The clue might be in the title, but Marianne And Leonard : Words Of Love is as much about the power of emotions as it is the power of music. You don‘t have to be a massive fan of Cohen‘s work to enjoy Broomfield‘s excellent documentary, but of course it has several more layers if, like me, you have followed the words of Cohen through poetry, songs and stories – this is an unassuming man, who when you put him behind a microphone, is able to reveal truths about the listener as well as himself, his music has always been beautiful, thoughtful and ultimately blacker than night. And then there is Marianne.
So Long Marianne, written like so many of the classics about Marianne Ihlen sees a poet lost in the haze of love, is it a prison or is it a paradise? Broomfield‘s documentary shows you that it was both, these two were destined to be together, but fate came calling to tear them apart on a number of occasions, before death itself took them almost side by side, within three months they were both gone.

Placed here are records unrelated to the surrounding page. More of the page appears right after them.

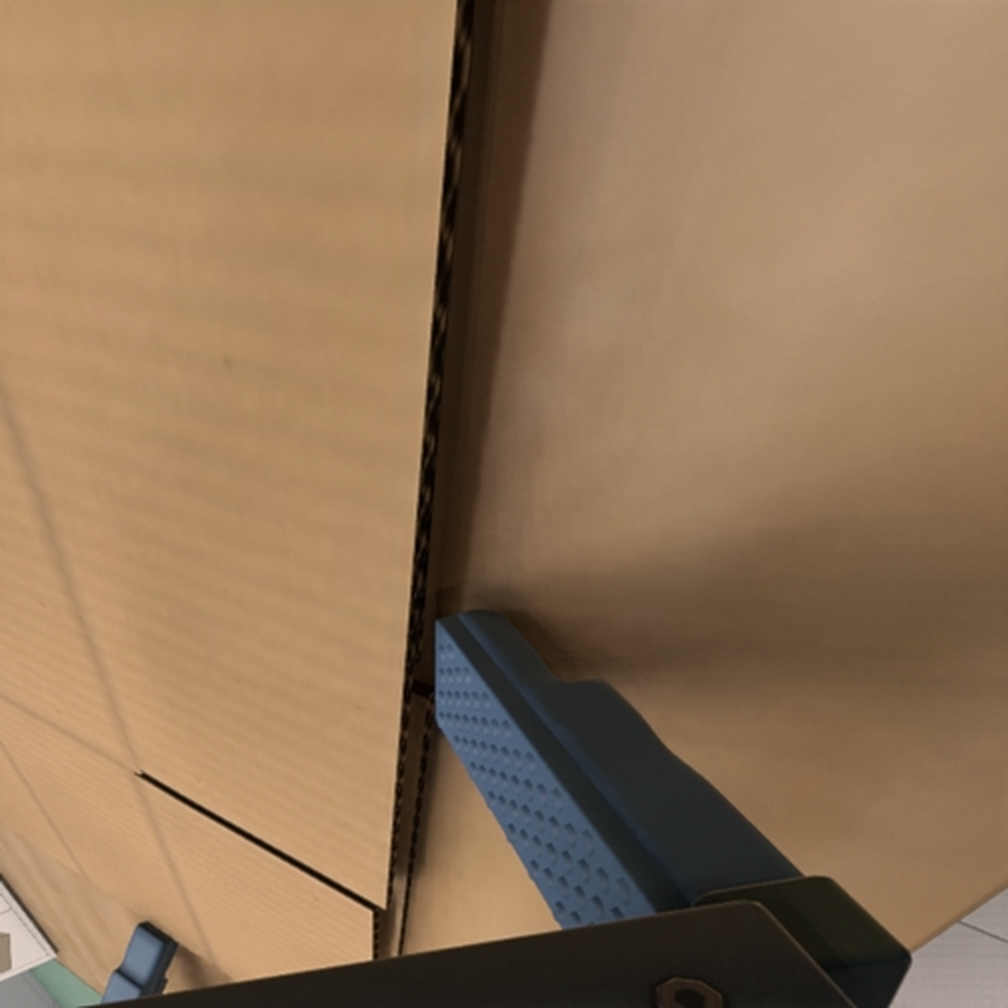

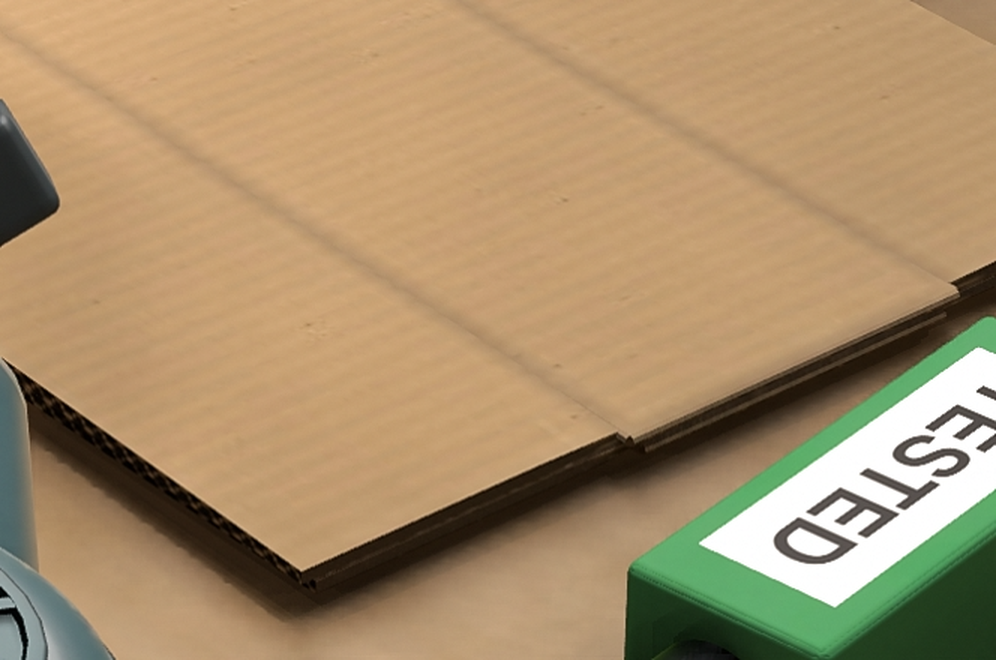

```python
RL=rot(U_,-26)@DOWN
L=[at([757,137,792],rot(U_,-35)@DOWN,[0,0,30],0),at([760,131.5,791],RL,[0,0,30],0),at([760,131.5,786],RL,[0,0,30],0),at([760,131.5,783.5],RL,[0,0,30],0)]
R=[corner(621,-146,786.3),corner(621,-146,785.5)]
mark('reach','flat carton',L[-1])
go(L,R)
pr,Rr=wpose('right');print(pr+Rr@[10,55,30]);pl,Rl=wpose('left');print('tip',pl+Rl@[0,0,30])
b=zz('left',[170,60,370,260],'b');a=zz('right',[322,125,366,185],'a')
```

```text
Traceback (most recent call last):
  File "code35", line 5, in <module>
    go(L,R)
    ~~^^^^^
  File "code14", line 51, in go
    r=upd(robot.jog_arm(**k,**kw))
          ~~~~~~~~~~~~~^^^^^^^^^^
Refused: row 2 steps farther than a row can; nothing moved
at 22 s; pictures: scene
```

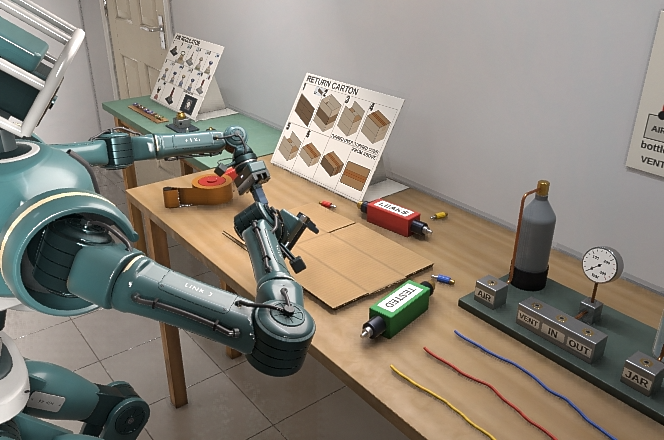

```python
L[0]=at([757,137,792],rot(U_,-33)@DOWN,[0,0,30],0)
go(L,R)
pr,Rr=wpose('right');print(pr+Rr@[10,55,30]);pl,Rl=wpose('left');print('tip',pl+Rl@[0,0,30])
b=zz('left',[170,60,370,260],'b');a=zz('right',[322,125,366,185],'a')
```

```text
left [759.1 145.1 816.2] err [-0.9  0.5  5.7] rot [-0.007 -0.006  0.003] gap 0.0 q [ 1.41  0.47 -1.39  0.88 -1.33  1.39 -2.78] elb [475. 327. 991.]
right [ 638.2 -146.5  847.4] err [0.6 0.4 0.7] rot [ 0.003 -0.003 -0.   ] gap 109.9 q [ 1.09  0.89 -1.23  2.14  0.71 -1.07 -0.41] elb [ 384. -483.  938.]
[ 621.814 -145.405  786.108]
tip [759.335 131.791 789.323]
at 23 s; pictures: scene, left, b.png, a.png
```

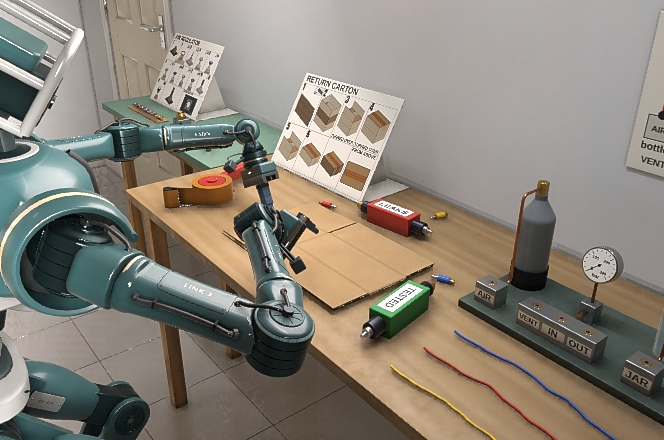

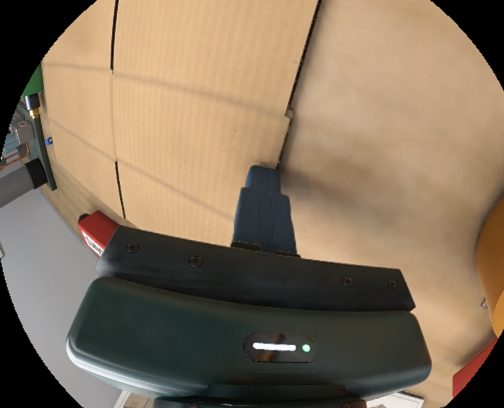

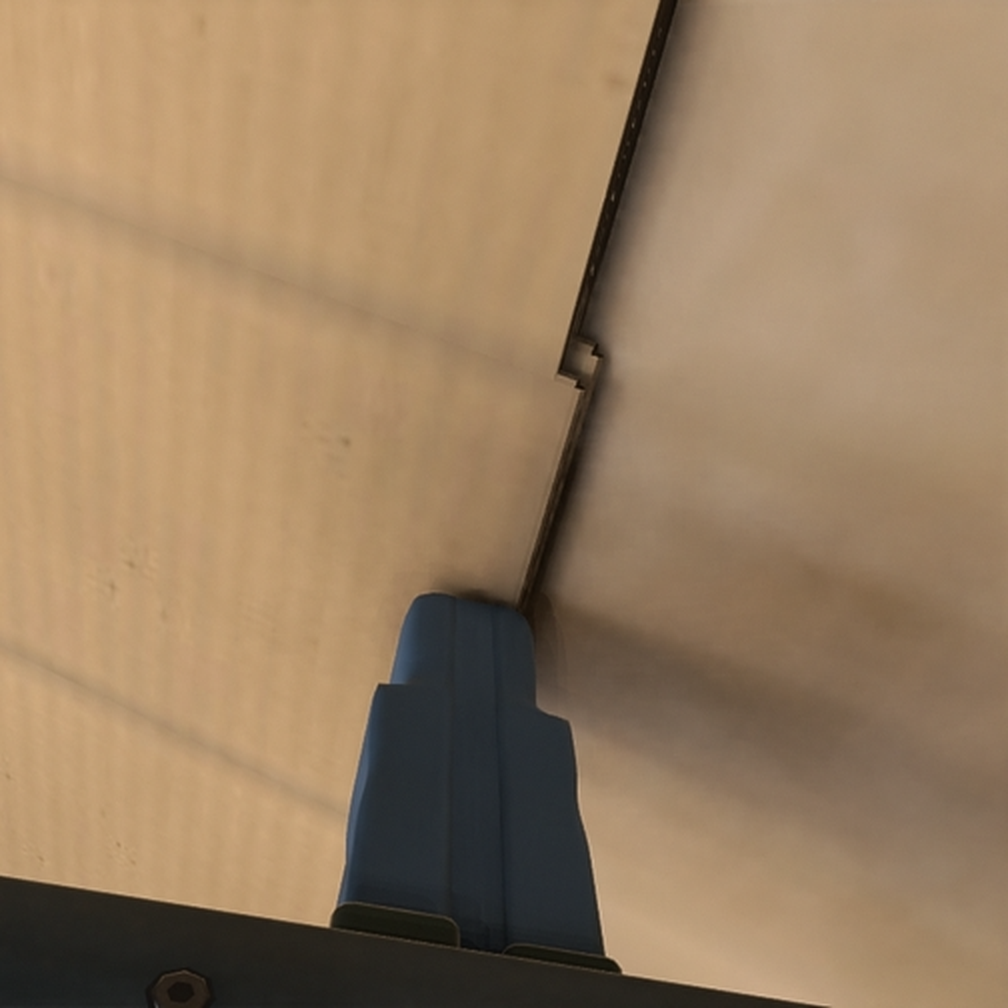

It‘s interesting to learn about the couple‘s time on the island of Hydra, Cohen‘s loss of millions of dollars and also their early lives, where director Broomfield actually knew Marianne and this was how he was introduced to the work of Cohen.
It‘s a beautiful whistful film, full of character and heart and then after all the heartache and tragedy, there are some of the greatest songs ever written. As long as there are teenagers in love, these songs will be shared via mixtape, vinyl or whatever space age format comes next, Leonard Cohen might be an angel of the sixties, but his music is timeless and forever there to be fallen in love with or to. Words Of Love gives you a glimpse into why and will have you reaching for your old vinyl to once again hear the yearning, now that you know more about the beautiful woman who inspired it.
It‘s a shame that the DVD version does not have any concert footage or music videos, but you know where to go to get them anyway, so it‘s a pointless criticism in the YouTube age and we do get an excellent interview with Nick Broomfield by Jools Holland, which lasts a welcome 25 minutes.
Sit back, relax and enjoy a brilliant documentary about brillant people.